Green’s inspiration to include Oldham came from a series of quilts she had created that focused on ancient goddesses, having even held an exhibition of goddess quilts at the Sarasota church in 2017.
“I started moving into modern women who have the power of goddesses, in their presence, in their power in the world,” she said, noting she created quilts of activist and former member of the Georgia House of Representatives Stacey Abrams and of a church member whose presence she found powerful.
The quilt also includes other important aspects of Newtown, including a map of the community from 1917, the Leonard Reid House, the Betty J. Johnson Library, the African American Cultural Resource Center, Booker High School and the trolley tour. Topping the scene, depicted as a sun, is the circular logo for Newtown Alive.
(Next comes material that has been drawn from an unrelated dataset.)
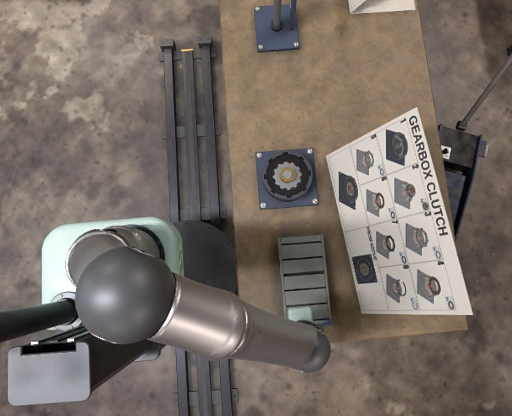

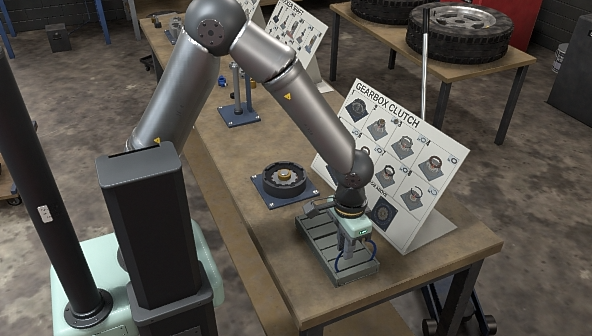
Once the photos were taken, the project of the quilt was just beginning.
Green creates her quilts in her home, from a stock of about two-thousand different fabrics she keeps on hand. However, sometimes she still finds herself heading to the store.
For the framing around the edges of much of the Newtown quilt, she realized she would need Kente cloth, a Ghanaian textile.
Although at first she wasn’t successful in finding the cloth at the local department store, she had a chance encounter with Newtown's Elouise Sheffield, who knows Oldham and showed her where the textile was located in the store.
Sheffield also offered her a few scraps of cloth left over from a fashion show she had held at her church, which Green was able to incorporate into aspects of the quilt, like the door on the trolley bus and the back of the quilt.
To start the design process, Green will use graphic design software to adjust the contrast and coloration on her photographs, until she finds a version she likes. Then, she will print the photos, cutting them into pieces from which she can shape the different cloth components she will stitch together.
For smaller pieces of cloth, she will use a glue sheet with a paper backing that can be ironed onto the fabric.
When she is finished, she will be left with an oddly-shaped assortment of cloth scraps, but she will simply gather them together for use by participants in workshops.
It takes Green an average of one-and-a-half months to create a quilt.
The quilts Green creates showcase a series of different but related themes.
For instance, some of her work focuses on biodiversity. One piece in her exhibition, titled “Harmony,” is built around the melody of the hymn “For the Beauty of the Earth,” with each section representing a syllable in the song, using only colors she assigned to the notes of the chords in that syllable.
Another quilt depicts James Reeb, a white Unitarian minister who was murdered while participating in the 1965 Selma to Montgomery marches, and for whom the Reeb Room at the church is named.
“He was just this beautiful soul,” she said.
Currently, it remains to be determined where her piece on Newtown will ultimately be placed.
Green said the Betty J. Johnson North Sarasota Public Library, and Friends of Betty J. Johnson North Sarasota Public Library are both interested, as are seven or eight organizations outside of Newtown.
Whatever its home may be, Oldham emphasized her gratitude that someone like Green, who does not live in Newtown, has joined the initiative to tell the community's story.
“I had hoped that people like Peg would take the ball and run with it, and use their expertise in art, talent, whatever they were skilled in, to tell this story,” Oldham said. “To see that quilt was the fulfillment of the vision I had. A quilter came along. I couldn’t have done it. I’m not a quilter. But what a powerful story she shared with those images, using her art. That touched me.”